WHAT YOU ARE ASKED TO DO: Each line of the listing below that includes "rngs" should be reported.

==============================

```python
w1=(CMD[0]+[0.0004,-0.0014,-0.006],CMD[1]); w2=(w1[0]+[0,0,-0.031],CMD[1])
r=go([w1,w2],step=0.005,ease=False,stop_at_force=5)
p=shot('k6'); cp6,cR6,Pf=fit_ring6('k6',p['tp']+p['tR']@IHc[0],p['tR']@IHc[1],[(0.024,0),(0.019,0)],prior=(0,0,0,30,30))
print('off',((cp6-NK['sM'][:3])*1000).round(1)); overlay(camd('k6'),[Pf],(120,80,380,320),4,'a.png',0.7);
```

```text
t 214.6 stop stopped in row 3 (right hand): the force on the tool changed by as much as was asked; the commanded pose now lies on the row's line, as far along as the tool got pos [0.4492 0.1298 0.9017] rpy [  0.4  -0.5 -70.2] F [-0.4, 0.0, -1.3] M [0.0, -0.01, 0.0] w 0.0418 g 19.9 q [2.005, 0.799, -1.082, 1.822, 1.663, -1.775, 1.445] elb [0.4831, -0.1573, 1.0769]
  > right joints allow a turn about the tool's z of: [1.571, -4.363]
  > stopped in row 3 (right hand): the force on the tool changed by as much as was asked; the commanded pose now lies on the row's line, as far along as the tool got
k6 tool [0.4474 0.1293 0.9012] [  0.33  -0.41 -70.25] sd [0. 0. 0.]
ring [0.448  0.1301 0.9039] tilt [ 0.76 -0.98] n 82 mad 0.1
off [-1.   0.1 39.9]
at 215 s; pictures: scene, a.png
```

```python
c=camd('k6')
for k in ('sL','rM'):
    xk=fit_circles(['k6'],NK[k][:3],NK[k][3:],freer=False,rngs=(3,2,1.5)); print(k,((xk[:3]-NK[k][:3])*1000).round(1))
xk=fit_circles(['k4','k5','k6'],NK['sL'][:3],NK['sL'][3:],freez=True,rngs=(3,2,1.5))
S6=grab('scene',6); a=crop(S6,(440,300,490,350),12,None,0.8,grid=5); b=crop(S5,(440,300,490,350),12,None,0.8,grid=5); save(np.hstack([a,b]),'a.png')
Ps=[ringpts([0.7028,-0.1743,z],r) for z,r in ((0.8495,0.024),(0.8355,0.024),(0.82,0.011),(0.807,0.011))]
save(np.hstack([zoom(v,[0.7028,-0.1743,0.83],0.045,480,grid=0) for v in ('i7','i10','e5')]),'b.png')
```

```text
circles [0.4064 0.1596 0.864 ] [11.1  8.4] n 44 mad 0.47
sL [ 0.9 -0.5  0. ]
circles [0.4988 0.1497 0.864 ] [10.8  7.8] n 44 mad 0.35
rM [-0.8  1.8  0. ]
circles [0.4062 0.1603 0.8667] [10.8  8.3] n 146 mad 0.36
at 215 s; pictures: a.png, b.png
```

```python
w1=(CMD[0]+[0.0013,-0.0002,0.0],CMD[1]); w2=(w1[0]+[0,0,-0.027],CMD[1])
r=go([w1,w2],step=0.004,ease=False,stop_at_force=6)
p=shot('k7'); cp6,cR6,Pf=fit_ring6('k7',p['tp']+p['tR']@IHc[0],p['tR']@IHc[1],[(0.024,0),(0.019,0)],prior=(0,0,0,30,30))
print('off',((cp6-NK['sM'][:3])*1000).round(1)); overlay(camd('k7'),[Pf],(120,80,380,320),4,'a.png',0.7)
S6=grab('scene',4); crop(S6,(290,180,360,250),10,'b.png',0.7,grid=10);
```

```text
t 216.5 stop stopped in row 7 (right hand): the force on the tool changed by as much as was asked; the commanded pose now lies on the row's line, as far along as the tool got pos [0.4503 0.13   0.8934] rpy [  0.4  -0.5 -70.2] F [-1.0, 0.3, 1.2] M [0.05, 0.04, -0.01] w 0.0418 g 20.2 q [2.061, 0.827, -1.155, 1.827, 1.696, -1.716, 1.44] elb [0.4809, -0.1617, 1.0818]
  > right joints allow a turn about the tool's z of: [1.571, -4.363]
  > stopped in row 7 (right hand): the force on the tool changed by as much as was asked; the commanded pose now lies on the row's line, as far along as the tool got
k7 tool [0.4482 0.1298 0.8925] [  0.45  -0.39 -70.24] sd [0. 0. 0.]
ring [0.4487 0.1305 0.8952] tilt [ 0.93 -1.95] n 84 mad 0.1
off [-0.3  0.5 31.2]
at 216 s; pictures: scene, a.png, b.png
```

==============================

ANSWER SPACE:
    xk=fit_circles(['k6'],NK[k][:3],NK[k][3:],freer=False,rngs=(3,2,1.5)); print(k,((xk[:3]-NK[k][:3])*1000).round(1))
xk=fit_circles(['k4','k5','k6'],NK['sL'][:3],NK['sL'][3:],freez=True,rngs=(3,2,1.5))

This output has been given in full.